Ele escreveu da mesma forma que Charles Baudelaire, ambos entediados com
suas cidades. Estes dois flaneurs tinham, entretanto, queixas distintas. Álvares de Azevedo
queixava-se da falta de progresso e civilização de São Paulo, enquanto Charles Baudelaire
queixava-se da modernização e da velocidade de sua Paris. Isso é relevante pois mostra que
para o verdadeiro “Spleen” adolescente a realidade externa, como tal, não importa tanto, como
veremos a seguir..
“Nunca vi lugar tão insípido, como hoje está São Paulo. Nunca vi coisa mais tediosa e
inspiradora de spleen... a vida aqui é um bocejar infindo”.

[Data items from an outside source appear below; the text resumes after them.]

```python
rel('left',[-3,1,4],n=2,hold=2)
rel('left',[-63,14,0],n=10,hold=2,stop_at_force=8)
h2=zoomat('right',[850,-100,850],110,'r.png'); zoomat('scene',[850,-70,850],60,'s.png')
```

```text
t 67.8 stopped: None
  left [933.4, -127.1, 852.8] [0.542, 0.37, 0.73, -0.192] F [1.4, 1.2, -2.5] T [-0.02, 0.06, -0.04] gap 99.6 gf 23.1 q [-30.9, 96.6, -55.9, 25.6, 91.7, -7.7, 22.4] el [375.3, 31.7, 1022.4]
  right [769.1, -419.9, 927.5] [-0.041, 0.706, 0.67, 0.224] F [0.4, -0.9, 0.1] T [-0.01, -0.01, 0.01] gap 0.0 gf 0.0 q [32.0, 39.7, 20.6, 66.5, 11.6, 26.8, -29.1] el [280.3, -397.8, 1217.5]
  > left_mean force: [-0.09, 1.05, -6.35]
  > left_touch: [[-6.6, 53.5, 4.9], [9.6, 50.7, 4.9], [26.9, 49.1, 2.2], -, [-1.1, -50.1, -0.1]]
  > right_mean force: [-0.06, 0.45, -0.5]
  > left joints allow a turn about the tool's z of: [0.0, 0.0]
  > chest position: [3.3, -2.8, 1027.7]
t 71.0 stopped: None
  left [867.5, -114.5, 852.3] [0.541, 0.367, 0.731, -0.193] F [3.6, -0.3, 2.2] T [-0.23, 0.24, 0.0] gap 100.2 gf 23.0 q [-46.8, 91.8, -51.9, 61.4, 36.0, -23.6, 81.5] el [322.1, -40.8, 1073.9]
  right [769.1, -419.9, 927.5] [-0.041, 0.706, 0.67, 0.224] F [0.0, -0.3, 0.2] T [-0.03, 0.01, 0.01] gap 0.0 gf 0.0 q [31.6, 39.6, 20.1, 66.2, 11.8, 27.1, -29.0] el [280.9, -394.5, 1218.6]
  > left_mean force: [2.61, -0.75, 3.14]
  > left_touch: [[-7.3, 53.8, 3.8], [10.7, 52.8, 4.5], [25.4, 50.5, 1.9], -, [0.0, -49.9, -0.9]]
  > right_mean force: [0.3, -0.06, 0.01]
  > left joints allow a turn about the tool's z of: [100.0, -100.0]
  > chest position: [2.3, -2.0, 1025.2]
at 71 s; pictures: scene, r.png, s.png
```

Álvares de Azevedo escreveu em Lira dos Vinte Anos uma série de versos aos
quais ele deu o título de Spleen e Charutos, onde sua, digamos, filiação ao “Spleen” fica mais
uma vez caracterizada. Não querendo tirar do leitor o prazer de procurar ele mesmo a leitura das
obras de Álvares de Azevedo, quero trazer um dos poemas da série Spleen e Charutos, e
comentá-lo, na medida do possível e de forma breve, sob o olhar da psicanálise, deixando o leitor
completar a tarefa.
Solidão
Alguns críticos, como Jaci Monteiro, consideram que um dos poemas mais
significativos de Álvares de Azevedo é aquele onde ele comenta sobre o poeta Lamartine,
escrevendo que “Ossian o bardo é triste como a sombra que povoa seus cantos”, onde
“Lamartine é monótono e belo como a noite, como a lua sobre o mar e como o murmúrio das
ondas... Mas choraminga uma eterna melodia, tem a lira de seu um gênio uma só corda... “. O
“Spleen”, então, se caracteriza não só pelo tédio, como também pela monotonia e pela
superficialidade , em lugar de um viver criativo, como veremos adiante e como escreveu o poeta:
“monótono...murmúrio sobre o mar...eterna melodia...lira de uma só corda”.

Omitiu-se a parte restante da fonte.